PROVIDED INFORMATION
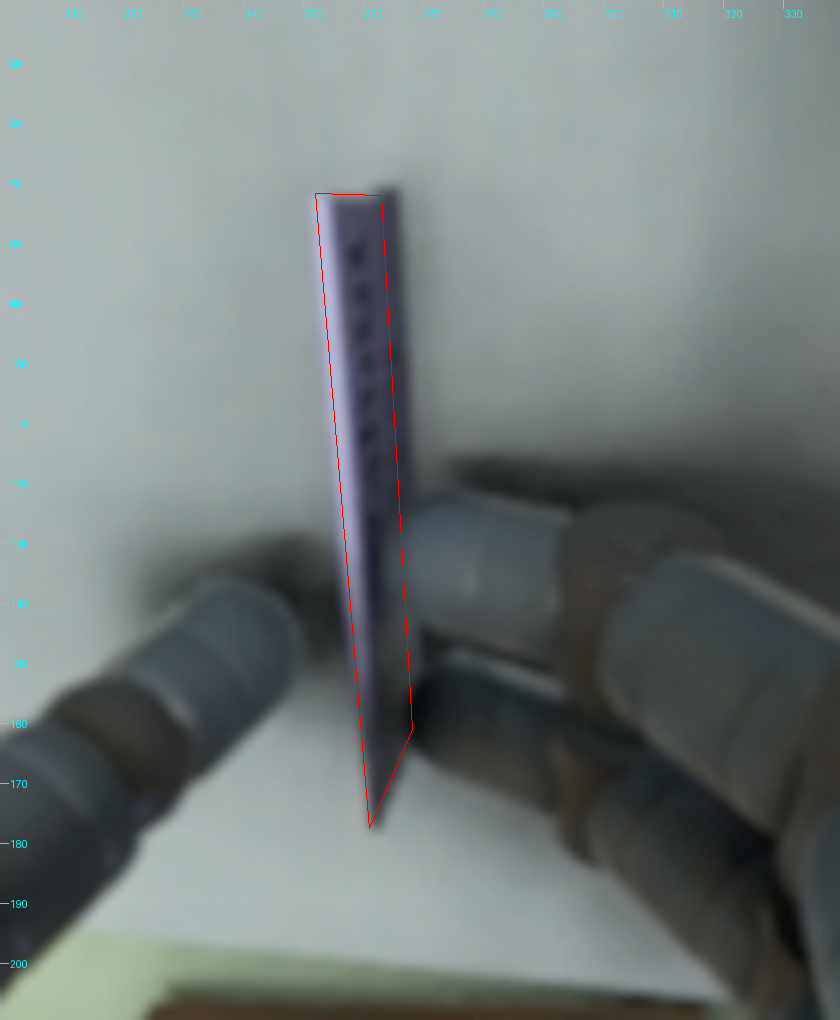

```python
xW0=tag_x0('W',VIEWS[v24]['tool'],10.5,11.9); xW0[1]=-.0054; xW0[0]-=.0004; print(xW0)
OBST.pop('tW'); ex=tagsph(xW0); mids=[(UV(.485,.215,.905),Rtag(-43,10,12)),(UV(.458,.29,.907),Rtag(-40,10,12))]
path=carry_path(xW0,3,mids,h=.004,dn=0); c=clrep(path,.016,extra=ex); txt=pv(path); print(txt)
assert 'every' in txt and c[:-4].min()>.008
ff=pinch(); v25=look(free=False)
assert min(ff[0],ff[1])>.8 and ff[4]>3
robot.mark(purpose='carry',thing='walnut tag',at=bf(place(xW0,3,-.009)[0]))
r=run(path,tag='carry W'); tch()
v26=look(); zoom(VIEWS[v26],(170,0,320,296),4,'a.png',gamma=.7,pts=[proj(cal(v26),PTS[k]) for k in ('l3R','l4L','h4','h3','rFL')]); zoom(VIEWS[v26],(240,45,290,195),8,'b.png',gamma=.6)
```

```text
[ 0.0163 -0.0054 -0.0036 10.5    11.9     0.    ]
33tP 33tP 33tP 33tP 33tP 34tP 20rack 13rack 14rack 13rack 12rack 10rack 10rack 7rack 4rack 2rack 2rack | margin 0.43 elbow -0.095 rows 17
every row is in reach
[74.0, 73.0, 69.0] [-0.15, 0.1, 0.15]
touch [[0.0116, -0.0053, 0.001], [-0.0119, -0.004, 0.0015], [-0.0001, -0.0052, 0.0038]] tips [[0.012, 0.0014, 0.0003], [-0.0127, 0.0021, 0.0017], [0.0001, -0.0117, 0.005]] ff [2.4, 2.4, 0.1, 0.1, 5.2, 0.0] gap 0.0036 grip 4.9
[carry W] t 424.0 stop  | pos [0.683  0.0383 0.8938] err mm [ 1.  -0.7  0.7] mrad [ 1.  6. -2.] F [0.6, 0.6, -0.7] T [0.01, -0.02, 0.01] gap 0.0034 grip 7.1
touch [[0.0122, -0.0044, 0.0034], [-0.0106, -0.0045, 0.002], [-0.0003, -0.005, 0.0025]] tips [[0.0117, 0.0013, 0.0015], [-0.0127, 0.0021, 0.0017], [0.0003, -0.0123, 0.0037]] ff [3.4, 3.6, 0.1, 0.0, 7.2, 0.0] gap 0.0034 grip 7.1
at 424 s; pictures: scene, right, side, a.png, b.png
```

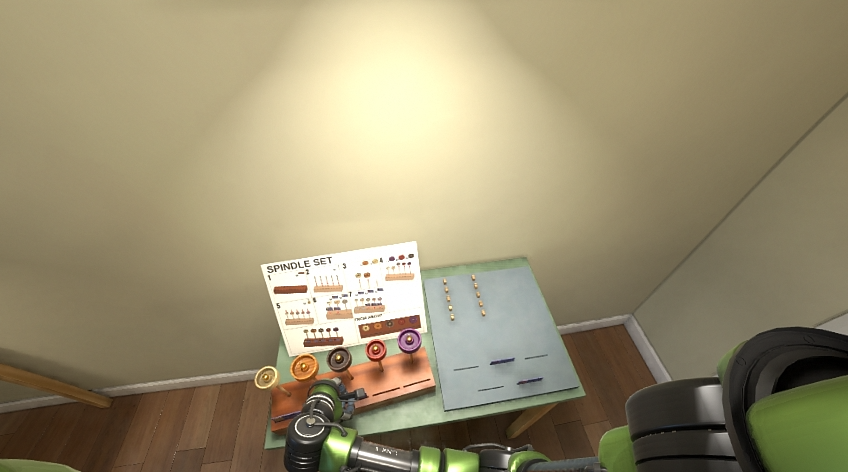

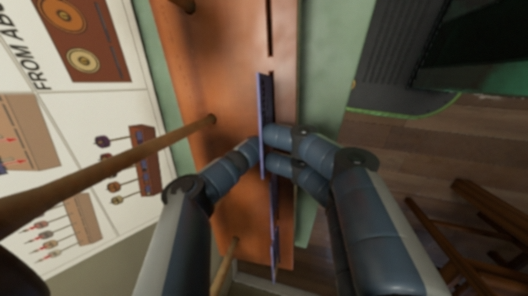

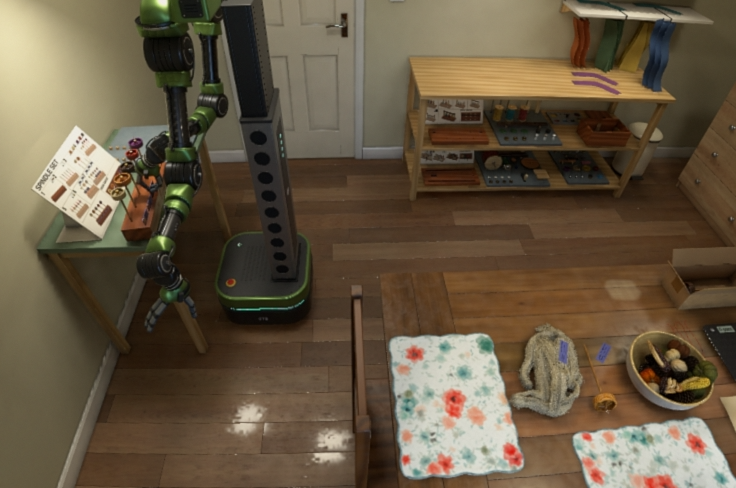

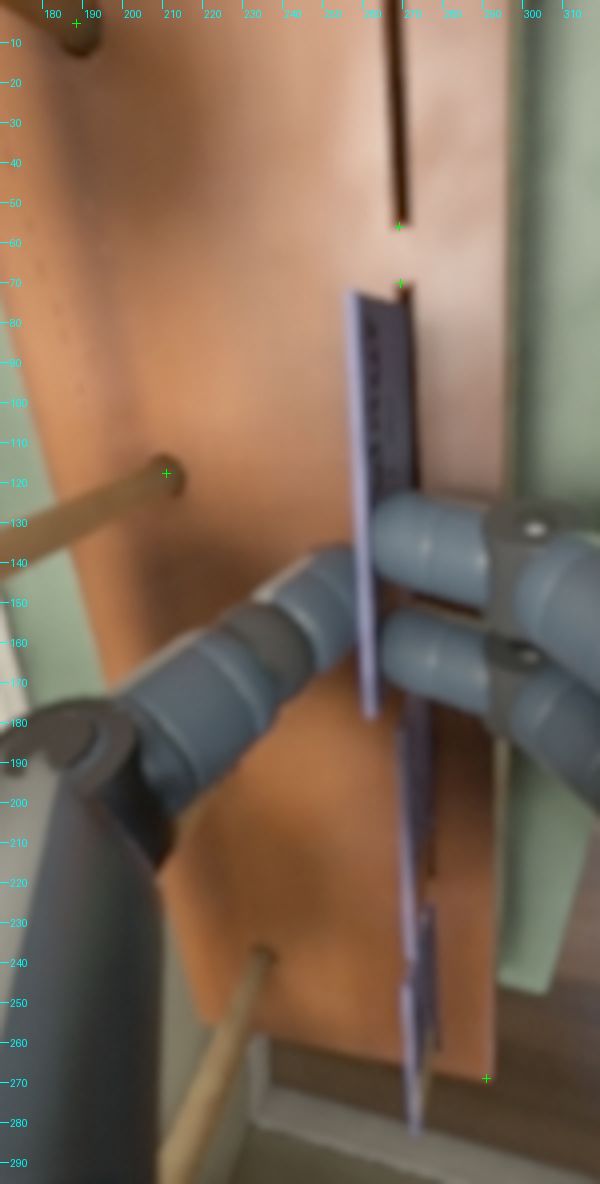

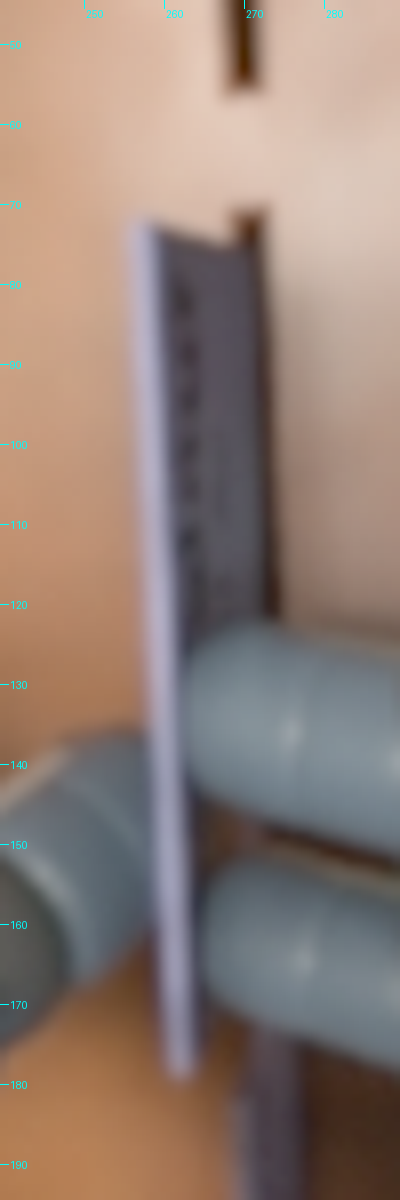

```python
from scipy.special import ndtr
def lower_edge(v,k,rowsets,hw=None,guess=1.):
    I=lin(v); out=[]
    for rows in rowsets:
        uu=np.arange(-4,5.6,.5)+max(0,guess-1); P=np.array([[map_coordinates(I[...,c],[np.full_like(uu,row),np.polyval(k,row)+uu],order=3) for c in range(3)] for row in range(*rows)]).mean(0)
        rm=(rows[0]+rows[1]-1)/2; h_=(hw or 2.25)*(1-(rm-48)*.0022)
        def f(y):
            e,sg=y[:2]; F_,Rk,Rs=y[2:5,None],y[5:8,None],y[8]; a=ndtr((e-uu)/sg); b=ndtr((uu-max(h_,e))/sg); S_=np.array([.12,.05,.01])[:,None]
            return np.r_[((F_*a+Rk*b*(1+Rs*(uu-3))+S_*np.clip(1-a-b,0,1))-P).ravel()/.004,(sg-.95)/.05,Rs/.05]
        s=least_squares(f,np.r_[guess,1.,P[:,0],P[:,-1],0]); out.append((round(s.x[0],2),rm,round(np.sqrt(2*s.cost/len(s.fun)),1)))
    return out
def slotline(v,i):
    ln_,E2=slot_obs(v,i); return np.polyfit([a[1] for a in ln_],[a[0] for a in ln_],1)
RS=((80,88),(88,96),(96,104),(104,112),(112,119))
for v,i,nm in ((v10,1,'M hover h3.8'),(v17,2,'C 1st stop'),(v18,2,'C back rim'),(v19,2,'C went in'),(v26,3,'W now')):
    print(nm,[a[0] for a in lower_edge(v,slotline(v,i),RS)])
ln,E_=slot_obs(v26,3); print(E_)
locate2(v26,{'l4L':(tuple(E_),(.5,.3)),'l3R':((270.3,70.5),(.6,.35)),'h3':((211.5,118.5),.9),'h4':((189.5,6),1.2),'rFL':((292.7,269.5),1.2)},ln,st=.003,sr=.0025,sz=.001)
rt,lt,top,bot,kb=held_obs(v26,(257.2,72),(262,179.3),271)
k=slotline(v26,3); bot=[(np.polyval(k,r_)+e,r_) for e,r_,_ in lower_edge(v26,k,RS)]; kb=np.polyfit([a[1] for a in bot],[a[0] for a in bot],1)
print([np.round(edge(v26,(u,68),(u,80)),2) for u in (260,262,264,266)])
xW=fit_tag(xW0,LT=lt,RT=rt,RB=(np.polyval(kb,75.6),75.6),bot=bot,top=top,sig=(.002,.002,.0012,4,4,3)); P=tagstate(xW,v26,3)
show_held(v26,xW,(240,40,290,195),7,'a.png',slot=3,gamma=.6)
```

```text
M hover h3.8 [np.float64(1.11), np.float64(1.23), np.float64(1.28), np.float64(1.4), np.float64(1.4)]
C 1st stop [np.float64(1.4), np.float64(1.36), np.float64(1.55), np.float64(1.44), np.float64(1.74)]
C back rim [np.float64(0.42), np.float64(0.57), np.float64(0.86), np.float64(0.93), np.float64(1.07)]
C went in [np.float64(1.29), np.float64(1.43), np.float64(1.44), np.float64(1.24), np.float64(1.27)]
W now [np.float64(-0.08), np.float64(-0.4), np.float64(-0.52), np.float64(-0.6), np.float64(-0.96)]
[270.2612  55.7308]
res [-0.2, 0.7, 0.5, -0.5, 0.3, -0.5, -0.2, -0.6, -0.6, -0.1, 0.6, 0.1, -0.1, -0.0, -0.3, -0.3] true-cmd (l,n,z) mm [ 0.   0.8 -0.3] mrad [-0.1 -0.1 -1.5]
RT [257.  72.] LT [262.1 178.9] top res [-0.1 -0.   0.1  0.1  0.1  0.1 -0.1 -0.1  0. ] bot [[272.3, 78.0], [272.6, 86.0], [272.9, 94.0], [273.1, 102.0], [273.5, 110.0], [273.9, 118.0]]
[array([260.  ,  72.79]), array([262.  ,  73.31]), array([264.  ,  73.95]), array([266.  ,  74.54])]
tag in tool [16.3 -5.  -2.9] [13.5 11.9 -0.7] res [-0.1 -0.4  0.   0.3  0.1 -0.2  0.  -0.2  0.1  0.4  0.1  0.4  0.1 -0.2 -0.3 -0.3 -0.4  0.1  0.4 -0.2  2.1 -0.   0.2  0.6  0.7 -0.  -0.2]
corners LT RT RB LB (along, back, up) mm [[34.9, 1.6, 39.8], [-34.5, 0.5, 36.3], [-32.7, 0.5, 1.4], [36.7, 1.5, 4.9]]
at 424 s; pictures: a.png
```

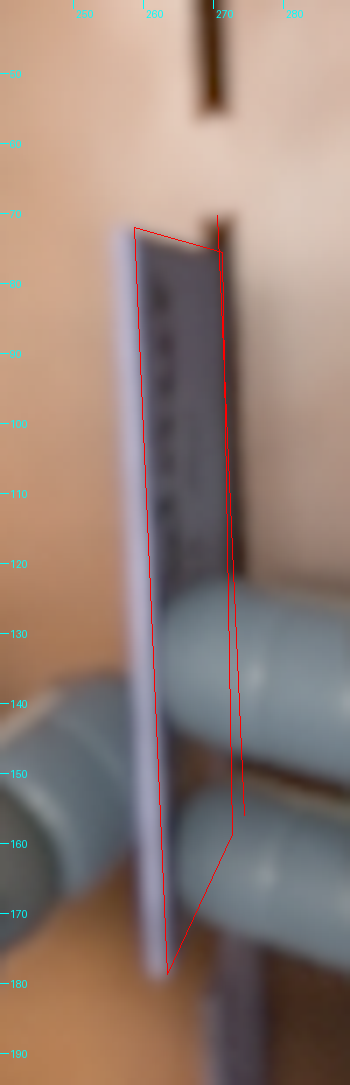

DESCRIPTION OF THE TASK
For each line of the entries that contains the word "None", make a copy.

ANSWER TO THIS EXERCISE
def lower_edge(v,k,rowsets,hw=None,guess=1.):
            e,sg=y[:2]; F_,Rk,Rs=y[2:5,None],y[5:8,None],y[8]; a=ndtr((e-uu)/sg); b=ndtr((uu-max(h_,e))/sg); S_=np.array([.12,.05,.01])[:,None]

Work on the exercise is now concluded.